Главную роль в дискуссиях об истории играли журналисты. Голоса профессиональных историков были слышны гораздо реже, а если они раздавались, то чаше всего выражали стремление к «более сбалансированному» подходу, обращая внимание как на тенденциозность сталинских концепций, так и на слабость фактической базы построений левых журналистов. По-видимому, первой потребностью большинства историков перед лицом этой «газетной шумихи» было желание преподнести журналистам урок профессионализма. Мне кажется, что за этим чаще всего скрывалось убеждение в необходимости бережно относиться к тому ценному, что создано советской наукой, и к тому непреходящему, что содержится в «наследии классиков марксизма». А за всем этим сквозила методологическая растерянность, отсутствие иной умственной перспективы, кроме обращения к сокровищнице учения.

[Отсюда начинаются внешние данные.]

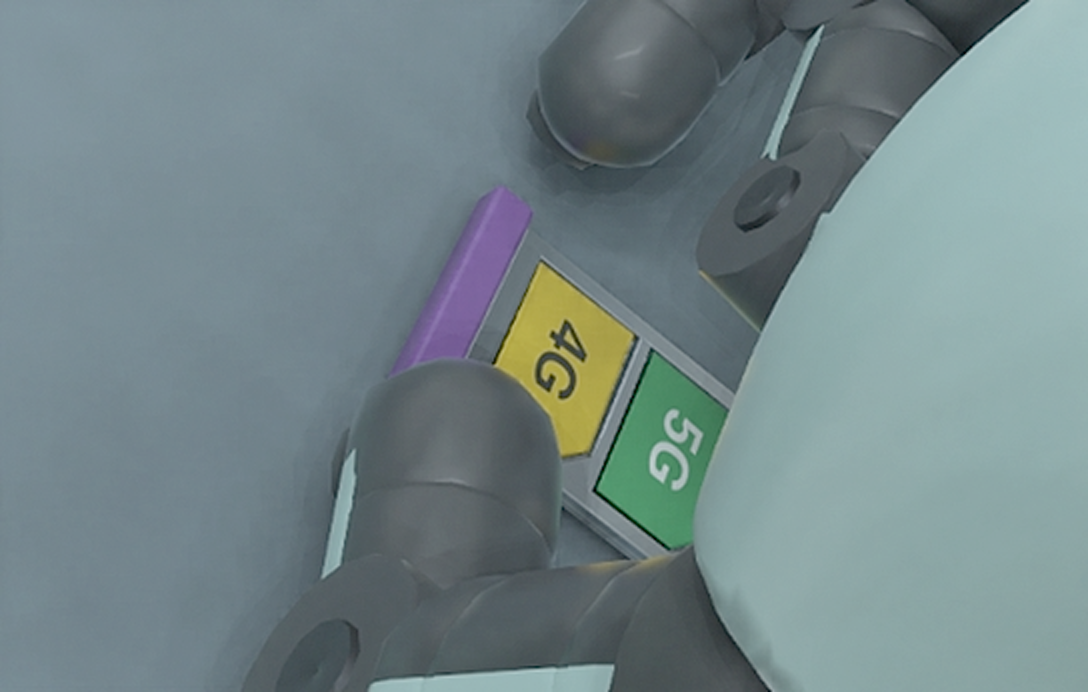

Итак, обновление истории было связано в первую очередь с новым витком идейно-политической борьбы. Основополагающих структур науки как в области концептуальной, так и в области организационной оно почти не коснулось. Вне пределов явно политизированных областей науки ситуация 1970-х гг. в 1980-е гг. сохранялась почти без изменений. Произошло только некоторое ослабление позиций группы официальных историков, в 1960–1970-е гг. монополизировавших руководство исторической наукой, а теперь вынужденных признать, что она должна развиваться как соревнование школ и направлений. Но ни сколько-нибудь заметного оживления теоретической мысли, ни повышения уровня научных исследований, ни серьезных попыток улучшить качество преподавания истории не произошло, хотя политическая ситуация, казалось бы, открывала для этого некоторые возможности. Историческая наука (как, впрочем, и общество в целом) оказалась внутренне не готовой к радикальному обновлению, несмотря на большой запас накопившегося недовольства, порожденного общим кризисом социализма. До начала перестройки можно было надеяться на то, что в советской историографии накопились «силы сокрытые», которым только отживающее свой век консервативное руководство не дает проявить себя. К концу 1980-х гг. стало очевидным, что такие силы недостаточны. Именно это внутреннее бессилие дает ключ к пониманию реального значения перемен, происшедших в советской историографии начиная с 1950-х гг.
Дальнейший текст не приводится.